No **you** are the one in debt, not the other agents, you just dont know it. The act of owning money, is by definition a debt on your part. You may not have any loan out of any kind, yet you are still indebted by the intrinsic nature of having money.

The inflation of the dollar is how you pay back the debt you owe by possessing a dollar. If the government stops printing money as liquidity dries up and everyone becomes insolvent, even those holding onto cash will see the "real money" (the buying power adjusted amount of money they have) go to 0,.
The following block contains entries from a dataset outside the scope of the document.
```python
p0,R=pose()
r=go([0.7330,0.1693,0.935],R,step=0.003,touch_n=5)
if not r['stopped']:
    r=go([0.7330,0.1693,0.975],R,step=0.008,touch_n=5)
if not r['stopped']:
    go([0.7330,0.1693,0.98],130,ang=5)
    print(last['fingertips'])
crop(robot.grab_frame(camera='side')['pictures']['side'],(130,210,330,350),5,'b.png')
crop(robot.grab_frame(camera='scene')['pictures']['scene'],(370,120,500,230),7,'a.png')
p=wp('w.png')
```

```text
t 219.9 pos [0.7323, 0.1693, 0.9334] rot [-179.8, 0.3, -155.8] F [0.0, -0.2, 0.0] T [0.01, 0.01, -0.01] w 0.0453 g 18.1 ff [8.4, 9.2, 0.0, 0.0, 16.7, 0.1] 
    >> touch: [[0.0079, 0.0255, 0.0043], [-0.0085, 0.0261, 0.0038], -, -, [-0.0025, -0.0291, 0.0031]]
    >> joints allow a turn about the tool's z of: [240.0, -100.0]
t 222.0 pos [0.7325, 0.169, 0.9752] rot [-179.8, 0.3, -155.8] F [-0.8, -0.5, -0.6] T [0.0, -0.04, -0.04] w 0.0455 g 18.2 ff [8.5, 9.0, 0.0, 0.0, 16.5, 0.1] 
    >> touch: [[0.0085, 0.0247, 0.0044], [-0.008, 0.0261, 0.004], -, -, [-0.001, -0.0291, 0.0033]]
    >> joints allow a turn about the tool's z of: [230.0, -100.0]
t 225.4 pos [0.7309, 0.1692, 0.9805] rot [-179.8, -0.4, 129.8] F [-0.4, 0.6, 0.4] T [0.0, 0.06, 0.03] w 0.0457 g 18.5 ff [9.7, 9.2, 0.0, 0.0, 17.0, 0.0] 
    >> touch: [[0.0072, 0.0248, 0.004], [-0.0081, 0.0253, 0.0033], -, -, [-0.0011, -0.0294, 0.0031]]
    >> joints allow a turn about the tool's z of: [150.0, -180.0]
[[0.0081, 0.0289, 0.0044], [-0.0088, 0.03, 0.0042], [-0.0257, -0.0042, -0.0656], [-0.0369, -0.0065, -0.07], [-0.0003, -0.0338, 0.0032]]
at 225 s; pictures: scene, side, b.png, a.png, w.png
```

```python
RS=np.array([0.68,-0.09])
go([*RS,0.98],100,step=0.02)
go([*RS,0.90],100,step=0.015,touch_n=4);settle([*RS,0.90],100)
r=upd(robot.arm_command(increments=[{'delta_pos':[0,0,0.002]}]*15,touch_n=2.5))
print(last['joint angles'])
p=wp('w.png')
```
You can not escape the fiat debt, even if you never took a loan in your life.

@ravenclaw @General

@L29Ah @ravenclaw @General @freemo > None of those things are called liquid wealth

They are fungible, they are liquid, they are durable, they are divisible, they are scarce, they are portable, they are quite convenient to deal with. There's no reason to argue about the exact "accepted" definition of "liquid wealth", as we only care about whether an asset can function as a medium of exchange in an economy.

> When a market becomes insolvant then liquid wealth has dried up

See my question about magic disappearance of money.

> all the debt in a society it is **always** and garunteed to be higher than all the money in a society..

Even if it's true, it is not relevant to your statement that some debt is being owed by every single economical agent.

> No **you** are the one in debt, not the other agents, you just dont know it. The act of owning money, is by definition a debt on your part. You may not have any loan out of any kind, yet you are still indebted by the intrinsic nature of having money.

Now take that to the court. This is a sort of term mangling i cannot comprehend.